前回は、おいしいワインの特徴をより的確に表現するための言葉を「外観・味わい」という面からご紹介した。
今回は、より細かなニュアンスまで表現できる「香り」のことを取り上げていこう。
白ワイン編
白ワインの香りを表現するときには、次のような言葉を使うのが一般的だ。
グレープフルーツ:
ソーヴィニヨン・ブランの香りに良く使われる。苦味のあるすっきりした香り。
レモン:
品種を問わず使われ、すっきりとしたフレッシュな酸味の印象。
白桃、黄桃:
よく熟したシャルドネやその他の白ワインに使われる。
パイナップル、マンゴー:
温暖な地方で作られるシャルドネやその他の白ワインに使われる。トロピカルな甘い香りを表す。
りんご:
青っぽいソーヴィニヨン・ブラン、ミュスカデなどの甘酸っぱさを表す。
アカシア、白い花:
柔らかな華やかさを表す。パワフルというより繊細なイメージの表現。
はちみつ:
トロッと濃厚な印象を与える香り。熟したぶどうを使ったワインや、貴腐ワインに良く使われる表現だ。
赤ワイン編
白ワインの香りを表現する代表的な言葉を取り上げたところで、次は赤ワインの香りを表現する言葉たちを紹介していこう。
赤果実:
色調の明るいワインに多く使われ、具体的にはラズベリーやいちご、クランベリーなどのイメージ。甘酸っぱい印象を表す。
いちご:
ガメイを中心に、フレッシュでフルーティーなワインに使われる。
黒果実:
色調の黒めな濃いワインによく用いられる表現で、ブルーベリーや黒すぐり、カシス、ブラックベリーなどの印象を示す。よく熟したしっかりめの味わいとリンクする。
いちじく:
樽で長く熟成した赤ワインに使われる表現。「乾燥イチジク」ともいう。
杉:
カベルネ・ソーヴィニヨンの香りに良く使われる、森の中や檜風呂のようなすっきりとした印象を表す言葉だ。
バラ:
若いワインのストレートさと華やかさを併せ持つ印象に使われる。特にネッビオーロらしさを表現するのによく見られる表現だ。
黒胡椒:
主にシラー種をメインにしたワインの表現だ。スパイシーで力強いイメージを指す。
たばこ:
熟成感のあるワインに現れる香り。主にフランスのボルドーワインやピノ・ノワールに使われる。
シナモン:
スパイシーかつ甘い香り。温暖な地域の樽熟成ワインによく表れる。
甘草:
漢方薬のような強めの香りで、甘草=スパイシーという言葉でも表現される。
腐葉土:
チリやアルゼンチンのカベルネ・ソーヴィニヨンなどによく使われる、土や大地の香り。
肉:
生の赤肉の血や鉄のような香りを指す。若めのピノ・ノワールやシラーでよく使われる。
なめし皮:
新しい皮のバッグのような香り。上質なワインが熟成した香りに使われる。
「嗅覚を開発する」感覚を磨こう
こうした表現の中でも「腐葉土」「なめし皮」といった言葉に慣れない人は多いことだろう。

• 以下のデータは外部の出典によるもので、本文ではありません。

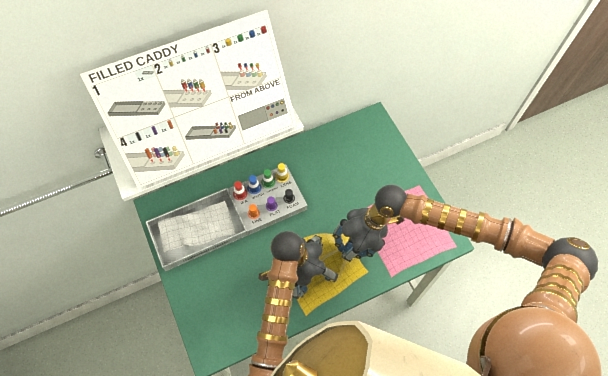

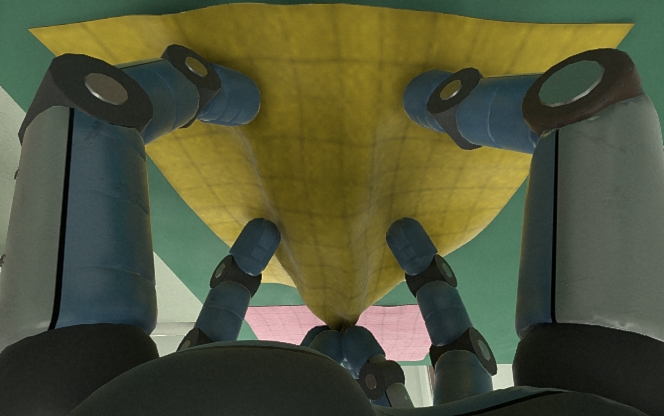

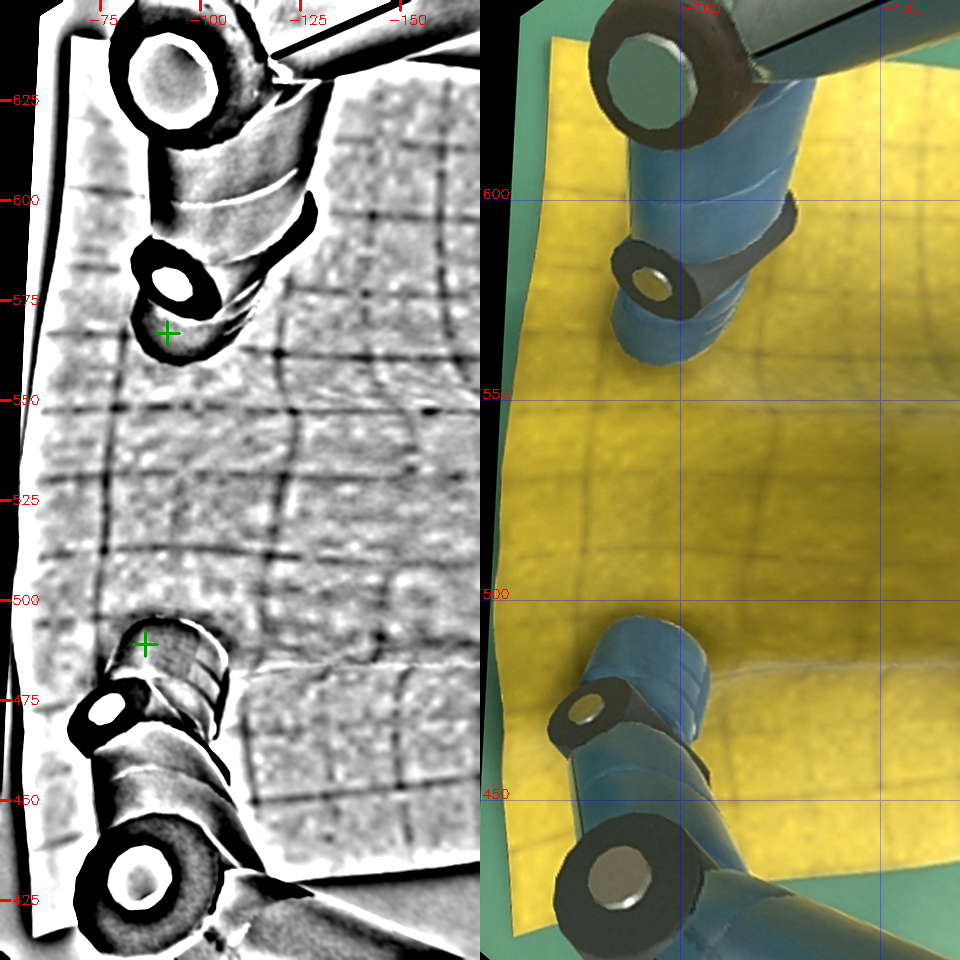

ただ、「味覚を開発する」という考え方がある。例えば、酸っぱいもの、しょっぱいものを食べなくなった近年の日本人の多くは、イタリア人と比べてレモンの味わいを感じにくい。なぜならレモンの刺激に脳が過剰に反応してしまい、本来の味わいを楽しむ余裕がなくなるからだ。
それがレモンに慣れてくると、突如として「あれ、これはおいしい」と気づくことになる。このとき、「味覚が開発された」ことになる。
香りも同じだ。例えばワイン店の商品説明に、「バラの香りのピノ・ノワール」と書いてあったら、脳はその香りからバラのイメージを探す。
しかし「鉄のニュアンス」と言葉が添えてあったなら、脳はピノ・ノワールの香りの中に、過去に嗅いだ鉄の記憶を探そうとする。それが見つかったときに、脳のデータベース内の「嗅覚が開発された」ことになる。
このように「嗅覚を開発する」ことで、あまり耳慣れない表現も腑に落ちるようになるはずだ。しばらくはよく分からなくても、ワインの香りを意識していくことで、ワイン好きとしてのレベルを上げていってもらいたい。